Dampak dari gizi kurang tidak hanya memengaruhi fisik, tetapi juga bisa menurunkan kemampuan kognitif dan produktivitas seseorang. Oleh karena itu, penting bagi setiap orang, terutama anak-anak dalam masa pertumbuhan, untuk mendapatkan asupan gizi yang cukup agar tumbuh kembang berjalan optimal.
2. Gizi Normal
Gizi normal adalah kondisi di mana tubuh mendapatkan nutrisi yang cukup dan seimbang, sehingga berat badan dan tinggi badan berada dalam rentang yang sehat. Orang dengan status gizi normal memiliki energi yang cukup untuk beraktivitas, daya tahan tubuh yang baik, dan risiko yang lebih rendah terhadap berbagai penyakit.
Untuk menjaga gizi normal, dibutuhkan pola makan yang seimbang, yang mencakup karbohidrat, protein, lemak, vitamin, dan mineral. Aktivitas fisik yang teratur juga menjadi faktor penting dalam mempertahankan keseimbangan nutrisi ini.
Dengan menjaga pola makan dan aktivitas fisik yang baik, seseorang dapat menjalani kehidupan yang lebih sehat dan berkualitas.
3. Gizi Lebih
Gizi lebih terjadi ketika asupan nutrisi, terutama kalori, melebihi kebutuhan tubuh. Kondisi ini sering kali menyebabkan kenaikan berat badan hingga obesitas.
Gizi lebih umumnya disebabkan oleh pola makan yang tidak seimbang, seperti terlalu banyak mengonsumsi makanan tinggi lemak, gula, dan kalori, serta kurangnya aktivitas fisik.
Orang dengan gizi lebih berisiko lebih tinggi terkena penyakit seperti diabetes, hipertensi, dan gangguan metabolisme. Untuk mengatasi gizi lebih, diperlukan perubahan gaya hidup dengan menjaga pola makan yang sehat dan meningkatkan aktivitas fisik agar kalori yang masuk seimbang dengan kalori yang dibakar.
Baca Juga: 5 Cara Memasak Makanan Sehat agar Gizi Tak Hilang
Tips Menjaga Asupan Gizi Sehari-hari
Berikut beberapa tips untuk menjaga asupan gizi sehari-hari yang dikutip dari buku Nasehat buat Sehat karya Tan Shot Yen:
Pada saat makan, pastikan piring makan kita berisi makanan yang seimbang antara karbohidrat, protein, lemak sehat, serta vitamin dan mineral.
Usahakan untuk mengonsumsi setidaknya 5 porsi buah dan sayur setiap hari.
Mengonsumsi protein, seperti seperti ikan, daging, ayam, dan telur, tahu, tempe, kacang-kacangan, dan biji-bijian.
Hindari konsumsi gula berlebihan yang bisa meningkatkan risiko diabetes dan obesitas.
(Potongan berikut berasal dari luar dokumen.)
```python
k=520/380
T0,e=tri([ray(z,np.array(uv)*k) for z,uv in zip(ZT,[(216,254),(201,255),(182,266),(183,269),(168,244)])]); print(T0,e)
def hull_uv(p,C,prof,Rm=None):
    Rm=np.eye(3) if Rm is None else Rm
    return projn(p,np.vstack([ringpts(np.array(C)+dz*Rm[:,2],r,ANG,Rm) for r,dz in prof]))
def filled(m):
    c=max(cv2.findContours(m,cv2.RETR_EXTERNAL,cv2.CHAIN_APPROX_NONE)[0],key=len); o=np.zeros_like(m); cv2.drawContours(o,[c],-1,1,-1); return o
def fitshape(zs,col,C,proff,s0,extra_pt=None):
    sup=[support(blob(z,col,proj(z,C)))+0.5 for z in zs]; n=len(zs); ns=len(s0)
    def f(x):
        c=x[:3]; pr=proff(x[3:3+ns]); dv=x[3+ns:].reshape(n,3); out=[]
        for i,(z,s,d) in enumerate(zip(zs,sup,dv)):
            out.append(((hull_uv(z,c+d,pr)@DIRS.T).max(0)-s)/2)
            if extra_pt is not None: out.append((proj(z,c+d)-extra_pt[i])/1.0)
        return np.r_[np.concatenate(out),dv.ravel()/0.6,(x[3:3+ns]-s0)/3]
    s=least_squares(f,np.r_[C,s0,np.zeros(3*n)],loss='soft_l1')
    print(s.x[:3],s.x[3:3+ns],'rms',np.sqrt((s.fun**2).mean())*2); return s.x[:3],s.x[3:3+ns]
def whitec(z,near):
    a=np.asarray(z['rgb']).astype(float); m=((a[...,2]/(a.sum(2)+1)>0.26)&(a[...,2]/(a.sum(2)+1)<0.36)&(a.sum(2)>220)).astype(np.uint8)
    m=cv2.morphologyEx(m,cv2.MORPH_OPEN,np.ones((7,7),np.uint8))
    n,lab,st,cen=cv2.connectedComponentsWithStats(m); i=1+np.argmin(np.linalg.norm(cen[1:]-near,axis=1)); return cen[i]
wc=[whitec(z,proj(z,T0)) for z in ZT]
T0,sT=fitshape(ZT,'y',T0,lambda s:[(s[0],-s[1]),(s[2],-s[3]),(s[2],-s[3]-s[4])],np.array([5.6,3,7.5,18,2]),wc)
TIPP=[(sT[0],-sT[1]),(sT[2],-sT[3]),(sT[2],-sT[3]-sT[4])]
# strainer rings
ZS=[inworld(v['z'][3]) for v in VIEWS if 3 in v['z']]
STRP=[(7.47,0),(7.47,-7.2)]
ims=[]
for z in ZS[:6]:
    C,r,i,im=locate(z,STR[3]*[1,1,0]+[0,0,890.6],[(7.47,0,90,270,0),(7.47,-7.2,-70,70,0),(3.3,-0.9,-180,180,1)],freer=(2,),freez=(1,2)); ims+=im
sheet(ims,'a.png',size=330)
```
Minum air putih setidaknya 8 gelas air per hari.
Konsumsi lemak sehat, seperti ikan berlemak (salmon, tuna), alpukat, kacang-kacangan, dan minyak zaitun. Hindari lemak trans dari makanan olahan atau gorengan.
Rerencanakan pola makan harian atau mingguan membantu memastikan asupan nutrisi tetap seimbang.
Jika merasa lapar di antara waktu makan, pilih camilan sehat seperti buah segar, kacang-kacangan, atau yogurt.
Kurangi makanan olahan seperti makanan cepat saji atau makanan dalam kemasan biasanya mengandung banyak lemak jenuh, gula, dan garam.